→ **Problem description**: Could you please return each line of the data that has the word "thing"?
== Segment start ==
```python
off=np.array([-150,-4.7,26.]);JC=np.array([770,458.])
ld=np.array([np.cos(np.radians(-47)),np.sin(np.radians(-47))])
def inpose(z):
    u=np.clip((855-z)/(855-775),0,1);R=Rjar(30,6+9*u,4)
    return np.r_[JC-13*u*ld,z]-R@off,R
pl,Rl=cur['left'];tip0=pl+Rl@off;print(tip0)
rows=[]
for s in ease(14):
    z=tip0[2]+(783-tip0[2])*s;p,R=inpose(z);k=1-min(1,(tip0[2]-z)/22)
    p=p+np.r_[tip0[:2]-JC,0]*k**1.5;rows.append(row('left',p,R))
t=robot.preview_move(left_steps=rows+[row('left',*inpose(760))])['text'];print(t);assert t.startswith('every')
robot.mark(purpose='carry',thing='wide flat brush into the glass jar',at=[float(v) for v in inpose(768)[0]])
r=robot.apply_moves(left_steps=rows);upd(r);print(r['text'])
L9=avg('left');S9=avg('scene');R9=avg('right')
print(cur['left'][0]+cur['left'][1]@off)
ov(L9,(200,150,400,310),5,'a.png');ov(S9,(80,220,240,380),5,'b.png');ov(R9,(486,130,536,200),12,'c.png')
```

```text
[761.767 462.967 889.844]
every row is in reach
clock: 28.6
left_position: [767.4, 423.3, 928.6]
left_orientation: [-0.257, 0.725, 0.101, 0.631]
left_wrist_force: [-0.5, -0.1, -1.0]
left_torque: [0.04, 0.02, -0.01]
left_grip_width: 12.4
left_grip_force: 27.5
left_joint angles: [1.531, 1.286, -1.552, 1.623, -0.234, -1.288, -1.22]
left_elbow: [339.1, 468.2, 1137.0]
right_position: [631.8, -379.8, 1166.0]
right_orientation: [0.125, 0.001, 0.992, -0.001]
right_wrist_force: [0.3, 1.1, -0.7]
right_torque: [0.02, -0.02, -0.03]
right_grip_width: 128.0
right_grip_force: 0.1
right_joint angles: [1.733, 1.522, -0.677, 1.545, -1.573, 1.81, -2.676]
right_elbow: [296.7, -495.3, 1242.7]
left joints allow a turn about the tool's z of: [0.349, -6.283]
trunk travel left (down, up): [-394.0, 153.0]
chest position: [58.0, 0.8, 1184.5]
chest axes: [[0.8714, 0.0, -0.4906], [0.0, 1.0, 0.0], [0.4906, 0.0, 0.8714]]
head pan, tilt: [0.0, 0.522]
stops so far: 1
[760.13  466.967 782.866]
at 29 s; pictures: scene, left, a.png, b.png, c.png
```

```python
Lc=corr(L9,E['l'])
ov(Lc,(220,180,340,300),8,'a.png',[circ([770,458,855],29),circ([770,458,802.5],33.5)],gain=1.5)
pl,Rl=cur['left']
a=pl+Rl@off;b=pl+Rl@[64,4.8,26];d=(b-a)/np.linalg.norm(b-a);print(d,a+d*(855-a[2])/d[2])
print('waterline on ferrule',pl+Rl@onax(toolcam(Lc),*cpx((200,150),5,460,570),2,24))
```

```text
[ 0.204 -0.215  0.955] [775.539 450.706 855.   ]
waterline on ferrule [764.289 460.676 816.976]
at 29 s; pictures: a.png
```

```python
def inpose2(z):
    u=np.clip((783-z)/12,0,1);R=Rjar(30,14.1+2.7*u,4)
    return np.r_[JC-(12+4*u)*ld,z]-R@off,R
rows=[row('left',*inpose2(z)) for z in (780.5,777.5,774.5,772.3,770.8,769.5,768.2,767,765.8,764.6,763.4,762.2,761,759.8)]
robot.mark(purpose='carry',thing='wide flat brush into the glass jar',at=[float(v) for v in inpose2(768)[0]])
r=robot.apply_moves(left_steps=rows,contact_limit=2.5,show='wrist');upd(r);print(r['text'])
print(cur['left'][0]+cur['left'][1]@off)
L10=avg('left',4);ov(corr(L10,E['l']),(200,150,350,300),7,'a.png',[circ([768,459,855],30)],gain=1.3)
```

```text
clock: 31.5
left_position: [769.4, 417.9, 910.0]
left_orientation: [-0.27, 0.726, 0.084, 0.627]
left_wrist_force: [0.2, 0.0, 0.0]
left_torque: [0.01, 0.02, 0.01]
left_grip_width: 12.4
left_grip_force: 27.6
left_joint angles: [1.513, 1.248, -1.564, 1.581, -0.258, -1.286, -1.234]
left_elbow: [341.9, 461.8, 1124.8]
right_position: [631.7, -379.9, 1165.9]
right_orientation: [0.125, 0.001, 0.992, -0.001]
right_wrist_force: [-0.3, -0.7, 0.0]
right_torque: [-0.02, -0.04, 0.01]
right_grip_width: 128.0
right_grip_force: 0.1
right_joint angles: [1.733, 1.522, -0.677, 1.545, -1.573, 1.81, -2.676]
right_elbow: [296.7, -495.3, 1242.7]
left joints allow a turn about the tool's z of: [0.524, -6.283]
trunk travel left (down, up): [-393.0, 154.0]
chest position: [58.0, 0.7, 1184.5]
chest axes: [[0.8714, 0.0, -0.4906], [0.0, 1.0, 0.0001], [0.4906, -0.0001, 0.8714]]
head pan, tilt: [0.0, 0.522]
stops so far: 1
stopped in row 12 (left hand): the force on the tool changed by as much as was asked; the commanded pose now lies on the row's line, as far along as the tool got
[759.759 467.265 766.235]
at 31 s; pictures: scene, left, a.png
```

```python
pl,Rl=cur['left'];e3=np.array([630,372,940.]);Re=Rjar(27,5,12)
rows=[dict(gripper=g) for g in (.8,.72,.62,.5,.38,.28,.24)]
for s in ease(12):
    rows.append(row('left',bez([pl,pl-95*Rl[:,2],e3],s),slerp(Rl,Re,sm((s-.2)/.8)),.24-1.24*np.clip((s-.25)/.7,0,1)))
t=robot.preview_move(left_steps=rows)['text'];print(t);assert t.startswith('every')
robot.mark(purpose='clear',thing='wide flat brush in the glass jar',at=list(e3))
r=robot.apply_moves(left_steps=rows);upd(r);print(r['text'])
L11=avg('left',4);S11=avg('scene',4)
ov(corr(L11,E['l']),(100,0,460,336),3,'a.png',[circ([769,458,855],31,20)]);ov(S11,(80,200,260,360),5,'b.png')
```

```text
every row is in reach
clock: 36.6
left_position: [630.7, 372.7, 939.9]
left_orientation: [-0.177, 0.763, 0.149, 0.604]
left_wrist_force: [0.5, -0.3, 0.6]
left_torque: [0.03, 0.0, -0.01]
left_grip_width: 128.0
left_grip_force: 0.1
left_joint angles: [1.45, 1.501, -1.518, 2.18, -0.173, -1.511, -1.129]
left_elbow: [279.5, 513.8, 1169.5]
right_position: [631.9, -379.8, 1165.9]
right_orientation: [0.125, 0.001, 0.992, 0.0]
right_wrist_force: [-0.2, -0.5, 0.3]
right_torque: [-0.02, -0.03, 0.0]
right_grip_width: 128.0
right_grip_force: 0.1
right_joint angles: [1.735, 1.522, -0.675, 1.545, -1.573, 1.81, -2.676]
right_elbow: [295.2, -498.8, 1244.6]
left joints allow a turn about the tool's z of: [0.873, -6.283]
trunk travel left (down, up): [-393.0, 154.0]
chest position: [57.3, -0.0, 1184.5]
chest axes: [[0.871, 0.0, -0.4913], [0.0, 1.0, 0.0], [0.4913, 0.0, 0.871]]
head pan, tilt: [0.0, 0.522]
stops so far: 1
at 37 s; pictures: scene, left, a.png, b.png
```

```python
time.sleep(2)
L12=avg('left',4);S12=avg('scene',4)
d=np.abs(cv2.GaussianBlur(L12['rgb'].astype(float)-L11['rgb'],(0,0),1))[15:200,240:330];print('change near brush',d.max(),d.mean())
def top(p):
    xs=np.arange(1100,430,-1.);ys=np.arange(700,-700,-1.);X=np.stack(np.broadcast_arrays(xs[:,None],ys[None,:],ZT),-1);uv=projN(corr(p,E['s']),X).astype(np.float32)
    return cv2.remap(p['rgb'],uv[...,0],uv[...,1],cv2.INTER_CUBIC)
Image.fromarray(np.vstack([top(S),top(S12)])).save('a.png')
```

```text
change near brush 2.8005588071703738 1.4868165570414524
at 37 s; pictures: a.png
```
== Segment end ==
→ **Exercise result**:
robot.mark(purpose='carry',thing='wide flat brush into the glass jar',at=[float(v) for v in inpose(768)[0]])
robot.mark(purpose='carry',thing='wide flat brush into the glass jar',at=[float(v) for v in inpose2(768)[0]])
robot.mark(purpose='clear',thing='wide flat brush in the glass jar',at=list(e3))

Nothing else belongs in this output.